Pourtant, avec à 0.6% du PIB, soit 10 fois moins que la somme empruntée pour « sauver » les banques il y a quelques semaines, ce plan de relance est bien modeste et a tout du pétard mouillé. Par ailleurs, l’affectation de ces 2 milliards est pour l’essentiel un nouveau cadeau au patronat inacceptable pour la gauche.  Bref, le pactole pour les banques et le patronat, des miettes pour les gens !

Tout d’abord, de l’aveu même de la ministre CdH de l’Emploi, Joëlle Milquet, on consacrera « plus d’1 milliard d’euros de baisse du coût du travail ». Ces chiffres traduisent la véritable priorité qui est à nouveau la baisse de ce que certains appellent « charges patronales » et qui sont à la vérité des « cotisations sociales » et donc du salaire différé. En résumé, on va à nouveau appauvrir l’Etat sans la moindre garantie sérieuse d’un « retour sur investissement public ».

En matière de logements, un des axes de ce plan, le gouvernement a décidé de favoriser spécifiquement les nouvelles constructions via un abaissement de la TVA.  Adversaires des taxes indirectes, nous sommes favorables aux baisses de TVA, pour autant qu’il ne s’agisse pas de vider les caisses de l’Etat et qu’elles soient compensées par d’autres rentrées (notamment sur les revenus du capital). Cependant, le choix fait ici nous semble contestable. Alors que rien qu’en Wallonie, plus de 40.000 personnes sont en attente d’un logement social et que le bâti social a en moyenne plus de 45 ans, cette mesure nie l’urgence sociale et s’adresse en priorité à ceux qui ont les moyens de construire et ne sont pas les plus touchés par cette crise.  Elle est également anti-écologique car elle ne cible pas la priorité qui est la restauration (avec notamment une aide massive à l’isolation via un tiers-payeur) des bâtiments existants et ce en passant si nécessaire par la réquisition des bâtiments laissés vides, ainsi que la densification de l’habitat.  Au contraire, cette mesure risque d’inciter à la construction de nouvelles maisons isolées et à une plus grande dispersion de l’habitat. Cette dispersion affaiblira plus encore une mobilité axée sur les transports en commun.

En matière d’énergie, le refus de mettre à contribution les acteurs du marché (et singulièrement Electrabel) et de puiser dans leurs plantureux bénéfices se confirme. Ceci est une nouvelle preuve du renoncement à toute régulation (que ce soit sur le mode de production ou sur les prix pratiqués) des multinationales, lesquelles bénéficient pourtant à plein d’un régime fiscal hyper avantageux, notamment via les intérêts notionnels.

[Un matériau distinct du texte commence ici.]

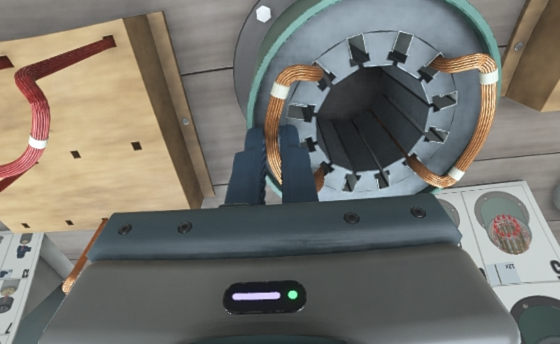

D’autre part le gouvernement ne prend aucune mesure contre la « suprême incivilité » constituée par une fraude fiscale évaluée à 30 milliards d’euros, dont 57% sont le fait des 10% des contribuables les plus riches , et 0,01% des 10% de plus pauvres.

Cette crise est l’occasion de changer de cap, de remettre l’acteur public, un acteur public démocratiquement géré et débarrassé du clientélisme partisan, au cœur du projet de société.  Sans grand étonnement, le gouvernement actuel préfère ne rien changer.
 
 Le Bureau politique


Pour la mixité sociale dans l'enseignement     

dupontIl y a un an, les ministres de l'enseignement de la Communauté française (Maria Arena d'abord, puis Christian Dupont) avaient mis au point un décret inscription/mixité qui visait à réduire la ségrégation sociale dans les écoles de la Communauté. Sous la pression de la droite et le lobby de certains parents très aisés, le ministre a décidé de supprimer le système de tirage au sort qui entendait règler le problème des multi-inscriptions pratiquées par certains parents. Première marche arrière avant le retrait pur et simple du décret ? Cela semble probable.

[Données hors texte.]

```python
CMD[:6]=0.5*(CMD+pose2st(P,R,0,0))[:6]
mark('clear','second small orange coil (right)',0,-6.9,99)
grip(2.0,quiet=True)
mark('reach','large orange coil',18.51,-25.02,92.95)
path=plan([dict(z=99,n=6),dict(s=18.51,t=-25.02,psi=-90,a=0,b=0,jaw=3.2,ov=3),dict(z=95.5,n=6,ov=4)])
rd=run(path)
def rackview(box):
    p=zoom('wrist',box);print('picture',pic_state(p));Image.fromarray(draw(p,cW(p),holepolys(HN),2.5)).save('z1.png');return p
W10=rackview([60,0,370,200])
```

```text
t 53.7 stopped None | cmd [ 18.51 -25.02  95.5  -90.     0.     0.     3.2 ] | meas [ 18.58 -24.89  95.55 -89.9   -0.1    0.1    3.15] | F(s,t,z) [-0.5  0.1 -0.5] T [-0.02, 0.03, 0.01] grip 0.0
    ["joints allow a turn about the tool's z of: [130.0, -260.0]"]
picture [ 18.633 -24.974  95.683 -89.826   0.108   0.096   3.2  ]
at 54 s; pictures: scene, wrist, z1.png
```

La porte se rouvre donc pour un enseignement à deux vitesses. Au diable, ce qui permettait de concrétiser une pétition de principe très prisée par nos gouvernants : l'égalité des chances. La loi du plus fort et du plus riche prime. Le PS capitule. Les autres partis flattent leur clientèle électorale.

Le Parti Communiste s'associe aux associations (FEF, MRAX,...) et à toutes celles et ceux qui condamnent cette décision qui élargit la voie vers une société toujours plus inégalitaire.
 
Le Bureau politique


 60 ans plus tard, où en sont les droits de l'homme et du citoyen?

droits-de-l'hommeLe 10 décembre 1948, après un conflit mondial qui annihila toute notion de droit et menaça l’existence même du genre humain, l’assemblée générale  des Nations Unies fraîchement émoulue, adopta la déclaration universelle des droits de l’Homme.

Ce texte complétait la première déclaration des droits de l’Homme et du citoyen de 1789,  par des droits économiques, sociaux et culturels. Ratifié par 48 états dont la Belgique,  il fut confirmé par la Charte de Turin (1961), le Pacte International relatif aux droits économiques, sociaux et culturels (1976), et la déclaration de l’OIT relative aux principes et aux droits fondamentaux du travail (1998).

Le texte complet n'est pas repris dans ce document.